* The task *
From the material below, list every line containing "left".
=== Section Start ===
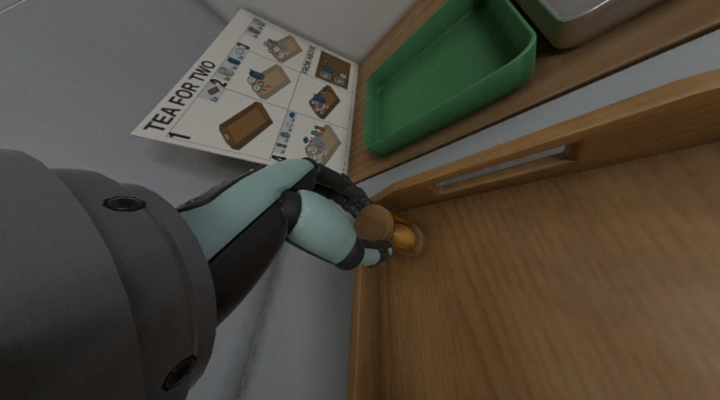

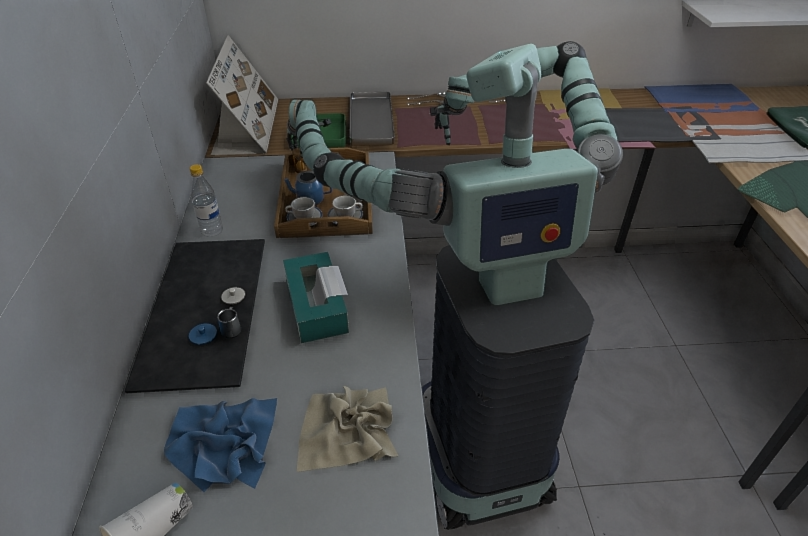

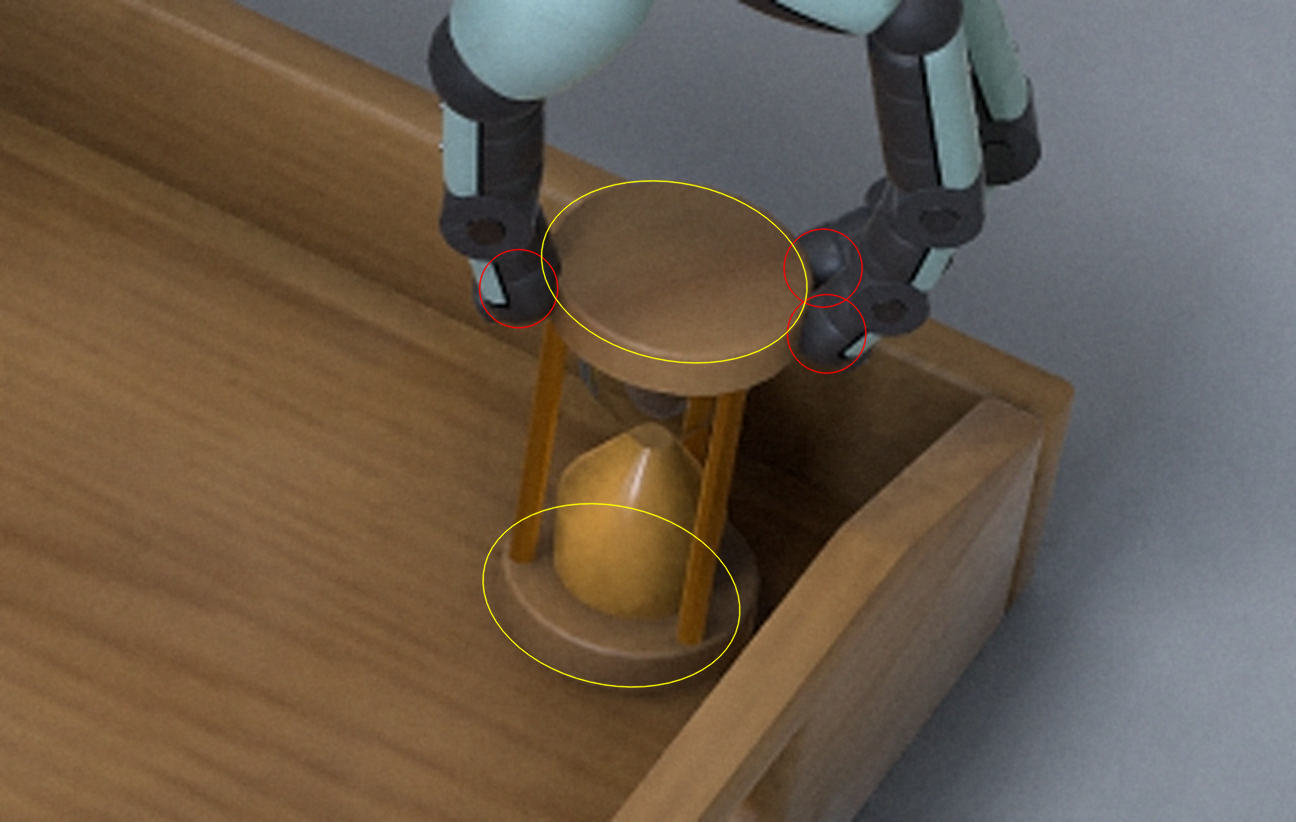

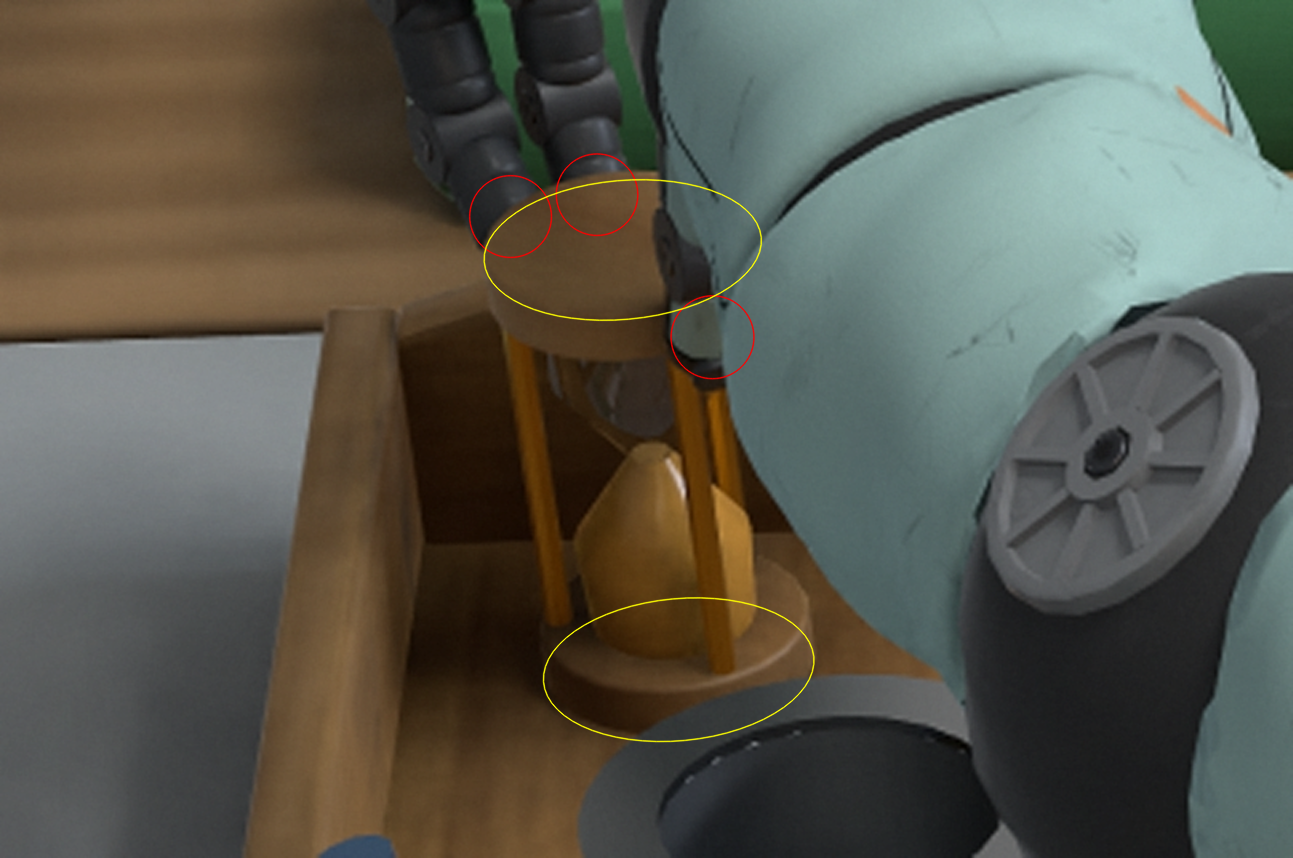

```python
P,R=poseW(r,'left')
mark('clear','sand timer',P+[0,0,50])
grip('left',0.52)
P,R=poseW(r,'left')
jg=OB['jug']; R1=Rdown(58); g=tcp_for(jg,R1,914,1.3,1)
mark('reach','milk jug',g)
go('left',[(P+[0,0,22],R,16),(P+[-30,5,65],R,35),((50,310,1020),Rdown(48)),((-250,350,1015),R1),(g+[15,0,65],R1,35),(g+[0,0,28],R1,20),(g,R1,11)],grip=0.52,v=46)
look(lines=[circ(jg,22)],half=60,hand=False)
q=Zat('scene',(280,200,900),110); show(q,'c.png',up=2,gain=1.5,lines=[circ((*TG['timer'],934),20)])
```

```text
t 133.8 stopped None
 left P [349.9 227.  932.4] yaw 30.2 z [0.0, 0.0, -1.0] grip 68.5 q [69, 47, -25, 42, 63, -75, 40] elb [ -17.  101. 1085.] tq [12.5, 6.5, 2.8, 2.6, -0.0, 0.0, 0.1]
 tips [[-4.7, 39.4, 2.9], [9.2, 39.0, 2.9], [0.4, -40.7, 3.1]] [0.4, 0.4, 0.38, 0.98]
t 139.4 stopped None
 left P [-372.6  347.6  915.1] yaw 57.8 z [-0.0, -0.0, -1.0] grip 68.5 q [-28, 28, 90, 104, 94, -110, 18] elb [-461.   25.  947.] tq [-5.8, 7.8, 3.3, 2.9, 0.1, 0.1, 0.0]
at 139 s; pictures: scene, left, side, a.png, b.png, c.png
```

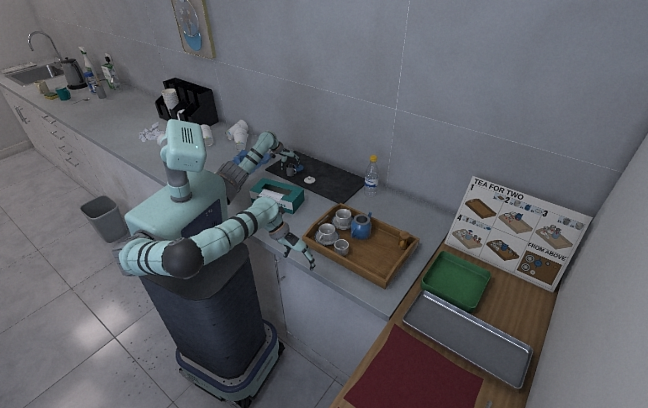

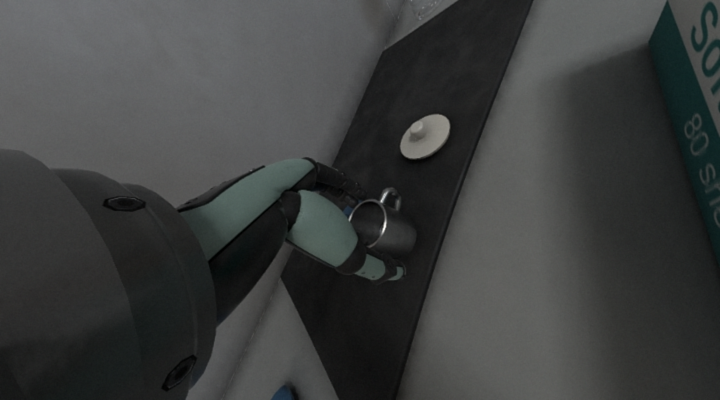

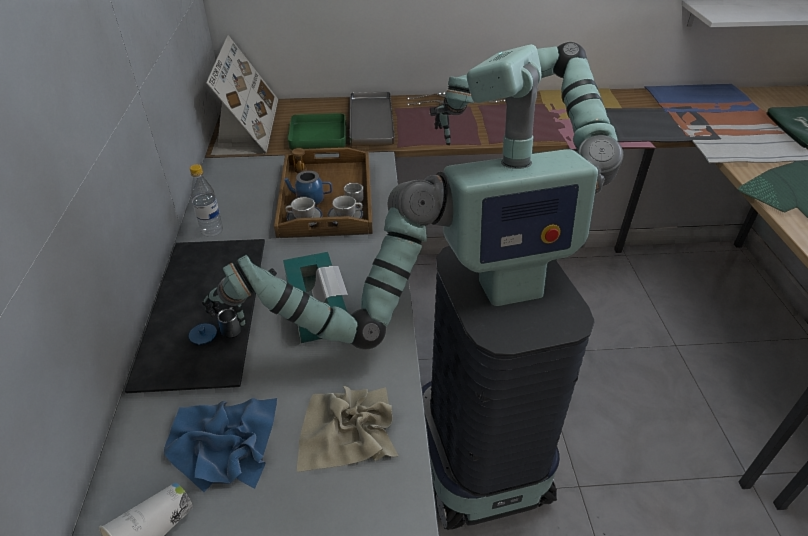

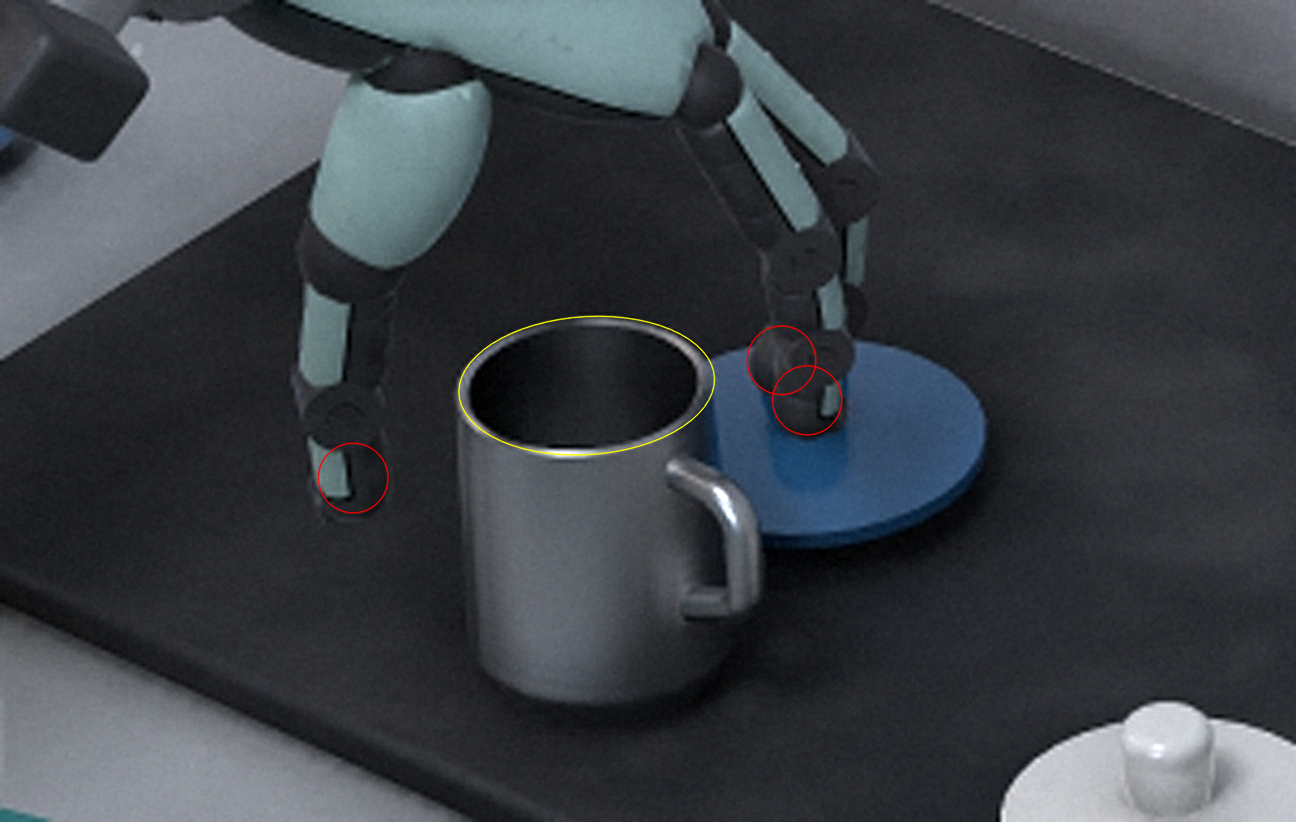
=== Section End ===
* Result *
P,R=poseW(r,'left')
grip('left',0.52)
P,R=poseW(r,'left')
go('left',[(P+[0,0,22],R,16),(P+[-30,5,65],R,35),((50,310,1020),Rdown(48)),((-250,350,1015),R1),(g+[15,0,65],R1,35),(g+[0,0,28],R1,20),(g,R1,11)],grip=0.52,v=46)
 left P [349.9 227.  932.4] yaw 30.2 z [0.0, 0.0, -1.0] grip 68.5 q [69, 47, -25, 42, 63, -75, 40] elb [ -17.  101. 1085.] tq [12.5, 6.5, 2.8, 2.6, -0.0, 0.0, 0.1]
 left P [-372.6  347.6  915.1] yaw 57.8 z [-0.0, -0.0, -1.0] grip 68.5 q [-28, 28, 90, 104, 94, -110, 18] elb [-461.   25.  947.] tq [-5.8, 7.8, 3.3, 2.9, 0.1, 0.1, 0.0]
at 139 s; pictures: scene, left, side, a.png, b.png, c.png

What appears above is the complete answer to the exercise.